Ambassador of Central African Republic to the Republic of Congo
- In office 2004 – 5 February 2021
- President: François Bozizé Michel Djotodia Alexandre-Ferdinand Nguendet Catherine Samba-Panza Faustin-Archange Touadéra

Deputy Minister in charge of State Vehicles
- In office 1 January 1975 – 24 September 1975
- President: Jean-Bédel Bokassa

Personal details
- Born: 23 January 1946 Bangui, Ubangi-Shari (now the present-day Central African Republic)
- Died: 5 February 2021 (aged 75) La Rochelle, France
- Political party: MLPC PSD
- Children: 5
- Alma mater: École nationale d’administration Institut International d’administration Publique
- Occupation: Politician Diplomat Inspector

= Marie Charlotte Fayanga =

Central African politician

Marie Charlotte Fayanga (23 January 1946 – 5 February 2021) was a Central African diplomat and politician.

== Early life and education ==
Fayanga was born on 23 January 1946 in Bangui. She finished her primary and high school education, Lycée Pie XII, in Bangui. She studied at École nationale d’administration (ENA) in Bangui from 1966 to 1969 where she gained administrative certificate. Afterwards, she continued her education at Institut International d’administration Publique in Paris from 1969 to 1972.

== Career ==
Upon finishing her studies in Paris, she returned to the Central African Republic and worked as a central inspector of surface transportation at the Ministry of Transportation and Civil Aviation from 1972 to 1975. Bokassa appointed her as the Deputy Minister in charge of State Vehicles on 1 January 1975. However, she was dismissed on 24 September from the deputy ministerial position after protesting the removal of Louis Alazoula from the government.

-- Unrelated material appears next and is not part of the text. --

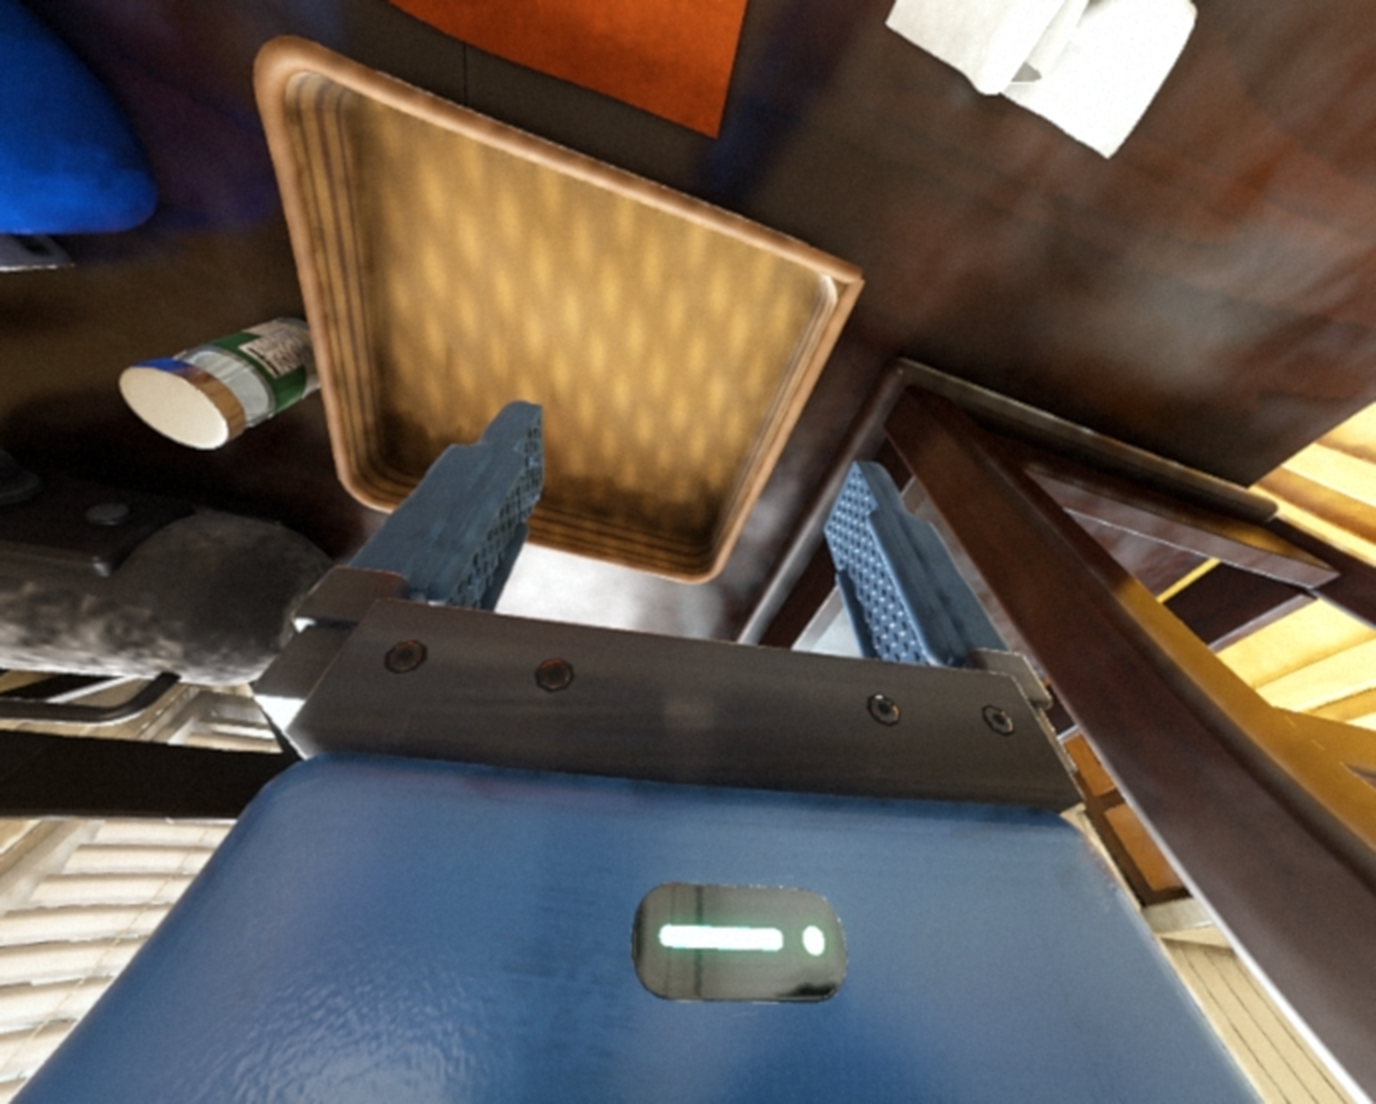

In February 1976, the government arrested Fayanga for being the relatives of one of the failed coup plotters, François Kossi. Nevertheless, she was released and served as the Secretary of State to the Presidency in charge of the Stabilization and equalization fund for agricultural products at the Council of the Central African Revolution on 4 September 1976.

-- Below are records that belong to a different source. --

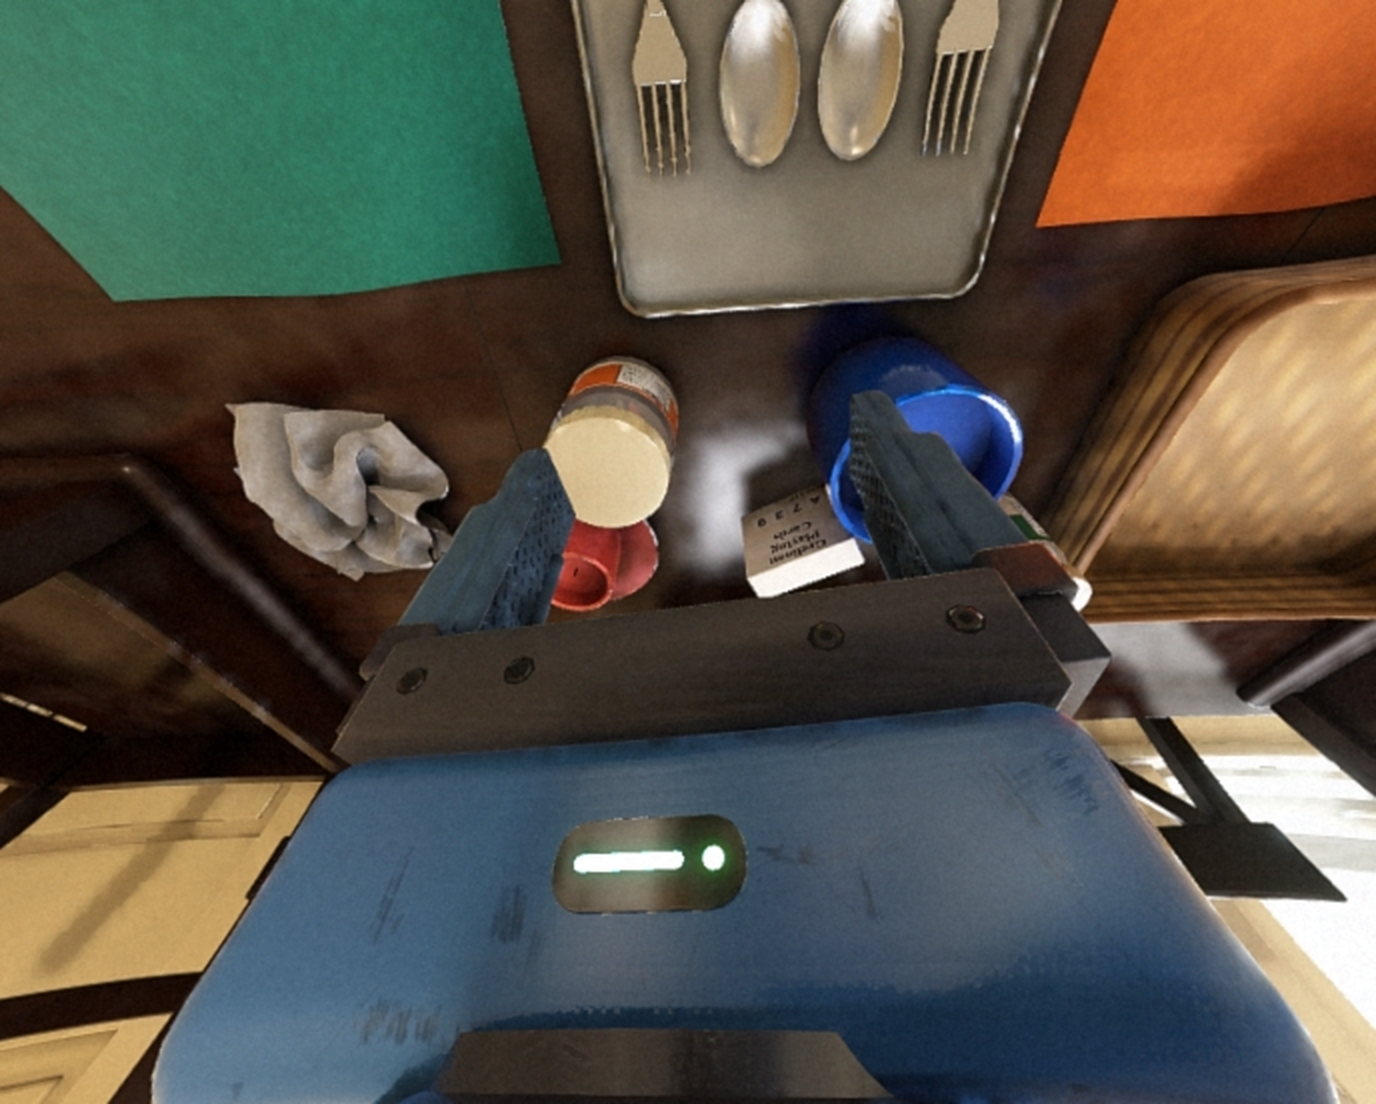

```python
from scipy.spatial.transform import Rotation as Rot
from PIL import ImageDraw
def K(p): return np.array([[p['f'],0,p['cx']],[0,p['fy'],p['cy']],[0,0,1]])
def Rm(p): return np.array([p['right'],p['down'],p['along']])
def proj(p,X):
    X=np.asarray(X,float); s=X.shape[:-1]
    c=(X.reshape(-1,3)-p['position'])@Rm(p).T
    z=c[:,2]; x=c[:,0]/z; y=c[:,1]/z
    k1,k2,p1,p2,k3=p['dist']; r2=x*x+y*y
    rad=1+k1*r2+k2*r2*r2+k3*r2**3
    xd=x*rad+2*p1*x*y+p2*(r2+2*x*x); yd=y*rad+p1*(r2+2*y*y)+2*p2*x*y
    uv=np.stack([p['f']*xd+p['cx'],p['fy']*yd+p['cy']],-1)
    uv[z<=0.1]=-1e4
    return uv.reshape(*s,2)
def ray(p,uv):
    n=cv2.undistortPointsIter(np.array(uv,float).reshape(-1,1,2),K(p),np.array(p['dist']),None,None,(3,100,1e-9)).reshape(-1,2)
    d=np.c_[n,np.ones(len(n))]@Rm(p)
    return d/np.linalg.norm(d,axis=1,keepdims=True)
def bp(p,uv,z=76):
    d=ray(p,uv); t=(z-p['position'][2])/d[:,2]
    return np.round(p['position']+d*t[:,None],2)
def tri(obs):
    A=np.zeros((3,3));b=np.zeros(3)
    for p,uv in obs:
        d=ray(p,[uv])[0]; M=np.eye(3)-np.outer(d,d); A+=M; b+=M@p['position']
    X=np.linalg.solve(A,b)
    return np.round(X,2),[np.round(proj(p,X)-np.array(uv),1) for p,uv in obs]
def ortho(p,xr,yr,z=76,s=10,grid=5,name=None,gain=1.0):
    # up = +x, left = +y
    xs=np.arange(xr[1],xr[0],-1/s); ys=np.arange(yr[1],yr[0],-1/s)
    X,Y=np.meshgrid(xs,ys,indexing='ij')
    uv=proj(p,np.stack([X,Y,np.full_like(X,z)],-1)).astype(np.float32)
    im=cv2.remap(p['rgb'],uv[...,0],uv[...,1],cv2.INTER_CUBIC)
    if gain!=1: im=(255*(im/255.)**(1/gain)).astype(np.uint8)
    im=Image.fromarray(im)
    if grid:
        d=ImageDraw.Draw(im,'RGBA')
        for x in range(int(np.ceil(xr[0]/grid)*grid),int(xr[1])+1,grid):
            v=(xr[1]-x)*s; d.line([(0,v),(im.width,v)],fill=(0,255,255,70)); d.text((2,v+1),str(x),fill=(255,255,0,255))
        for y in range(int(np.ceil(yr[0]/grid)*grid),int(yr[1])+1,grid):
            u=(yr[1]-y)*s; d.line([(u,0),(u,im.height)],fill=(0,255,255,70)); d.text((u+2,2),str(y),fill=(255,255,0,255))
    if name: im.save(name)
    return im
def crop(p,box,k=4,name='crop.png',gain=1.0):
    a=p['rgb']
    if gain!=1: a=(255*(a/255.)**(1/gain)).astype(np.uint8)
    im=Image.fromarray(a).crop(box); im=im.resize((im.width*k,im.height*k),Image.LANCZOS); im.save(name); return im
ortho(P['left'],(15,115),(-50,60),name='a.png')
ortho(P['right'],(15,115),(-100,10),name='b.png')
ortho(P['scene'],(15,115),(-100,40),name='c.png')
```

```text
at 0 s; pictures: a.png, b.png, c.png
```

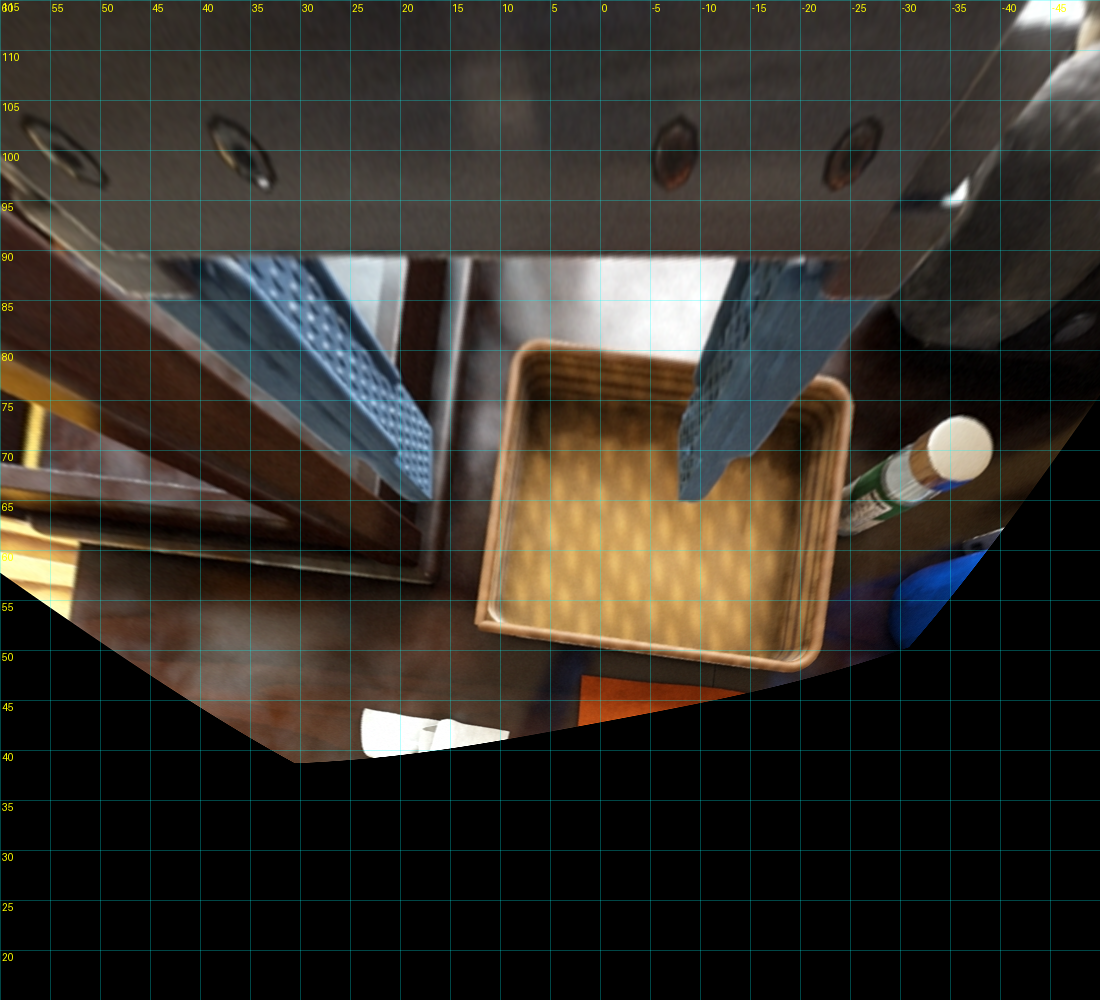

Upon the downfall of the Bokassa regime, Fayanga became Patasse's follower and joined the MLPC party and became a member of its political bureau. She also served as the Director of Price control in 1982. However, she was arrested together with Lucienne Patassé and Agnes Mbaikoua in March 1982 following the failed coup attempt. She then left MLPC and joined PSD on 4 October 1991. Patasse appointed Fayanga as the transportation inspector in 1994. In the early 1990s, she was known for advocating multipartyism.

Under the Bozize administration, Fayanga became the Ambassador of the Central African Republic to the Republic of Congo in 2004 and was stationed in Brazzaville on 25 March 2005. She held the ambassadorial position until 2021.

== Death ==
Fayanga's health condition deteriorated on 31 January 2021, prompting her to be flown to Paris for intensive medical care. She died on 5 February 2021 in La Rochelle. Her body was flown and buried in Bangui on 25 February 2021. Her funeral was attended by Faustin-Archange Touadéra and Chargé d'Affaires of Equatorial Guinea Embassy in Bangui, Benjamin Obama Eworo Mangue.

== Personal life ==
Fayanga married twice. Her first husband was Mr. Aguide, and she had three children. Later she remarried to Louis Alazoula and the couple had two children.

== Awards ==
- , Commander Order of Merit - 1975.
- , Commander Order of Central African Merit - 1994.